Due to the limited budget of his projects, Clooney arrives on set meticulously prepared, shoots during the day and edits during the night. In fact, the shoot of the Ides of the March came in a million dollars under budget and three days early.
Upon completing a film, Clooney tours festivals around the world promoting it. He attends every screening and party in order to spread the word and charm studios into buying his movies and audiences into watching them.
“I’m not doing these blockbuster films anymore, so when I am not doing those, you actually need film festivals to sell your movie. It’s a big part of it. Festivals have been very helpful in selling them along the way and kicking them off because if they don’t get a certain amount of play, the studios aren’t going to back them.”
In spite of the travails of making his movies, the 50-year-old is not tempted to retreat into the comfort of the acting vocation.
“I’ve really been doing the acting part of my career for a long time,” he says. “I’m really interested in writing and directing. I’ve had some success at it and I like it. I have things that I want to say and things that I want to do, and it’s infinitely more creative than just acting.
“You’re getting greyer and older, and you think there’s also a point when people aren’t going to really want to see you there. You don’t want to be the last guy at the party with all the toys going ‘Where did everybody go?’ so you want to be ahead of the curve.”
Nonetheless, Clooney wouldn’t miss an opportunity to play parts when they’re right. So when director Alexander Payne offered him the lead role, Matt King, in his new movie The Descendants last year, Clooney instantly obliged.
“I really wanted to do a film with Alexander Payne.
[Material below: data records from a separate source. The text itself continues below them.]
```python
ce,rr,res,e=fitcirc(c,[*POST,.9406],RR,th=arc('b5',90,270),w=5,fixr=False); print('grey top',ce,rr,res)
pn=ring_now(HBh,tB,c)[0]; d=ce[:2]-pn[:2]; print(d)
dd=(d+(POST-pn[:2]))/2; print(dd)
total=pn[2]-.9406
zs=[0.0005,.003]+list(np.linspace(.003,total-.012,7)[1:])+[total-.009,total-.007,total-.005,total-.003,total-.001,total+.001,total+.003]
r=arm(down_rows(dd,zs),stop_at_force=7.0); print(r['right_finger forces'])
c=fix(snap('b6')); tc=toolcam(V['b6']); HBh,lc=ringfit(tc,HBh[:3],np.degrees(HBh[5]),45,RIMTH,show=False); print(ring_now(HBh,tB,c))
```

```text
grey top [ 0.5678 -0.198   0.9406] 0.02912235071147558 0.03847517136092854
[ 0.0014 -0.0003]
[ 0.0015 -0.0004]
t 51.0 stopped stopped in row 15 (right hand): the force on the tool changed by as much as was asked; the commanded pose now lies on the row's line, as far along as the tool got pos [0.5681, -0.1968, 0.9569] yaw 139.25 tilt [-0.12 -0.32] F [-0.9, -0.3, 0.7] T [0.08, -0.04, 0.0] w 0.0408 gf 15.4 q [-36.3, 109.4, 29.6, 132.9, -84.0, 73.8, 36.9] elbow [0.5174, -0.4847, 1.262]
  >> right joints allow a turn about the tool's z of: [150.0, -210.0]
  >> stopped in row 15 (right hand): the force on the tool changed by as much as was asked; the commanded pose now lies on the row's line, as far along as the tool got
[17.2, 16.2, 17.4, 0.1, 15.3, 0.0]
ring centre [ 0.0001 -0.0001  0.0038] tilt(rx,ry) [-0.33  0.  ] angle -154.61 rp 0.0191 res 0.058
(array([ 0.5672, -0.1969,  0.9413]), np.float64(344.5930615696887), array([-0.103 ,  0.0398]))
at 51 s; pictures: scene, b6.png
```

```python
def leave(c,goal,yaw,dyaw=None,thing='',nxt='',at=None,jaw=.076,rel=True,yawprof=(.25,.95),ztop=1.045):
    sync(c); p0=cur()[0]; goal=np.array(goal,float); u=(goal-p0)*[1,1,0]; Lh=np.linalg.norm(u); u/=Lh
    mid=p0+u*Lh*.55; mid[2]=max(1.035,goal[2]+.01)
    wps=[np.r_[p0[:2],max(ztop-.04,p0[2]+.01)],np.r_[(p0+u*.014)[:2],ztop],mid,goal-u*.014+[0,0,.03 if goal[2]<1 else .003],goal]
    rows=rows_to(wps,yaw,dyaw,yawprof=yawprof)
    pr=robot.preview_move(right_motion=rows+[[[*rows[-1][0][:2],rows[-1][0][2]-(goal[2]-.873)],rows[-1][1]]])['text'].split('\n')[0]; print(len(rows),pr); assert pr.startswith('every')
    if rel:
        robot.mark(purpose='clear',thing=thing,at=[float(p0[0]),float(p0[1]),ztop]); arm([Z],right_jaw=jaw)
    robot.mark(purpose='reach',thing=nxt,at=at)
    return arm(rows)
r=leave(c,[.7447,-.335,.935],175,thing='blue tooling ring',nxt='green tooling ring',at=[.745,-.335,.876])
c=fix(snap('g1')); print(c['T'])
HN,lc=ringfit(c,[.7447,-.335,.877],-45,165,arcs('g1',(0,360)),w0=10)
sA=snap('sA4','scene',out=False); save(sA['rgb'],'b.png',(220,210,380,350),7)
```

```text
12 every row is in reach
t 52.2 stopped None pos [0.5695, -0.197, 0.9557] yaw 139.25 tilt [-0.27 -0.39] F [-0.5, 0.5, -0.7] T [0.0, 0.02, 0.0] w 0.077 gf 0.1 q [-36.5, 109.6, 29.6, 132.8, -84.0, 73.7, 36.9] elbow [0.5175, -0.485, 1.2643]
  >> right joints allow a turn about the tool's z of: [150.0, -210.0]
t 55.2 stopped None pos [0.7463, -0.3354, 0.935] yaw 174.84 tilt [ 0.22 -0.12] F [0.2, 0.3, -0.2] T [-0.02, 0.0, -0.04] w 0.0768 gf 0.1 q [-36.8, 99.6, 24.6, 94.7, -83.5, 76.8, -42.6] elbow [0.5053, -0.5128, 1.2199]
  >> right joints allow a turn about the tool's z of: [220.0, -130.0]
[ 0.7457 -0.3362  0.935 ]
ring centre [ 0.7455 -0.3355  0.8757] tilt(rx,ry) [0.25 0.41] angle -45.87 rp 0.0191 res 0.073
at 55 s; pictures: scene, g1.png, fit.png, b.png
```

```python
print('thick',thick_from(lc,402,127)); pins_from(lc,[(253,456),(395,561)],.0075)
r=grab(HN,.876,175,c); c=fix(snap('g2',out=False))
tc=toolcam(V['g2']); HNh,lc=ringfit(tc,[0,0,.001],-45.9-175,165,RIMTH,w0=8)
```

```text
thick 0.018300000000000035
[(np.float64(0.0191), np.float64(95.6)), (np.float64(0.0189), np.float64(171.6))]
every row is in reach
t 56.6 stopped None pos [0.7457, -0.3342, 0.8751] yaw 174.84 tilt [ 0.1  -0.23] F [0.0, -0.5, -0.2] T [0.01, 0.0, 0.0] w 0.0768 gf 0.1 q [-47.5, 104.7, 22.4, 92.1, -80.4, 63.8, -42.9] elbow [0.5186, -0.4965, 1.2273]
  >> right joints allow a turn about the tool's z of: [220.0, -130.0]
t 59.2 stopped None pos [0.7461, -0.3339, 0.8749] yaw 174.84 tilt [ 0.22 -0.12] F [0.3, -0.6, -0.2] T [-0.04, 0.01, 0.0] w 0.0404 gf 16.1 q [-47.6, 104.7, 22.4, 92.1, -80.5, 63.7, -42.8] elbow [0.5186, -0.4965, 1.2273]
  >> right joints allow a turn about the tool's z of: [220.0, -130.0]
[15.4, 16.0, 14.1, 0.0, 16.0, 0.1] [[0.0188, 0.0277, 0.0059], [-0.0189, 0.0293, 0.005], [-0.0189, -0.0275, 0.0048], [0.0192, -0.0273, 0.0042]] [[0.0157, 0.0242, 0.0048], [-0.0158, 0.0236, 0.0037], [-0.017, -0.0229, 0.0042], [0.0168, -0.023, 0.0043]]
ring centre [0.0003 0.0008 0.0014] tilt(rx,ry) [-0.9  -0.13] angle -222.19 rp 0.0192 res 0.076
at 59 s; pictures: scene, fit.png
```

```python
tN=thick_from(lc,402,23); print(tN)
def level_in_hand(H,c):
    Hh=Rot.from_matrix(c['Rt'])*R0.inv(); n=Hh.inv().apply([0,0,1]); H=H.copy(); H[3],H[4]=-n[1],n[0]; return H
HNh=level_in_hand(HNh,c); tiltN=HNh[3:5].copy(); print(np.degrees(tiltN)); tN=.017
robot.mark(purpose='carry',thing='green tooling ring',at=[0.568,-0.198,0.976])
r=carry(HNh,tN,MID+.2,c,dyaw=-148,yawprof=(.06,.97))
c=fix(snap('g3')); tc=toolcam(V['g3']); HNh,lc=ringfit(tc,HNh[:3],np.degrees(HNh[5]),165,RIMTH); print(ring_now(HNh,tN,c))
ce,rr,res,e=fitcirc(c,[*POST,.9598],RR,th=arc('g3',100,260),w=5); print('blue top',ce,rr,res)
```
I love him and he’s a great guy and one of my favourite film makers of all time,” Clooney enthuses.
Set in Hawaii, The Descendants follows real estate lawyer Matt King as he tries to reconnect with his mischievous daughters, whom he has neglected for years, after his cheating wife suffers a boat accident and falls into a coma.
The famously devout bachelor, who’s eschewed marriage since failing previously as husband, was not deterred by the challenge of playing a family man and delivers a convincing performance.
“As a professional actor, your job is to relate,” he stresses.” I can certainly relate to the difficulties this guy is going through. Part of my job is actually to do what is asked of me in the script and not have to worry about whether it directly pertains to me in some way or not. You don’t have to actually shoot heroin to play a drug addict and I find that in many ways our job is to portray what other people have experienced in their life as well as the ones we have.”
In spite of being one of the busiest stars in Hollywood, Clooney is also the most visible. Exuding cheerfulness and happiness, he is invariably accompanied by a gorgeous lady. But behind this veneer of perfection, there is a restless soul anguished by doubts and fears, like the rest of us.
“Being in the world that I live in and working in an art form, you have to constantly be changing and asking different questions and questioning yourself and questioning everybody around you and wondering if you’re doing what you should be doing in life.
“I don’t sleep much; I wish I slept more. I have this drive not to be sitting still and so my biggest fear in the world would be to be doing the same thing 10 years from now.”
Suddenly, this solemn statement impregnates the room with a intense silence. Clooney senses it and promptly punctures it with his sword of blithesome charm.
“Now I got you depressed,” he laughs, triumphantly.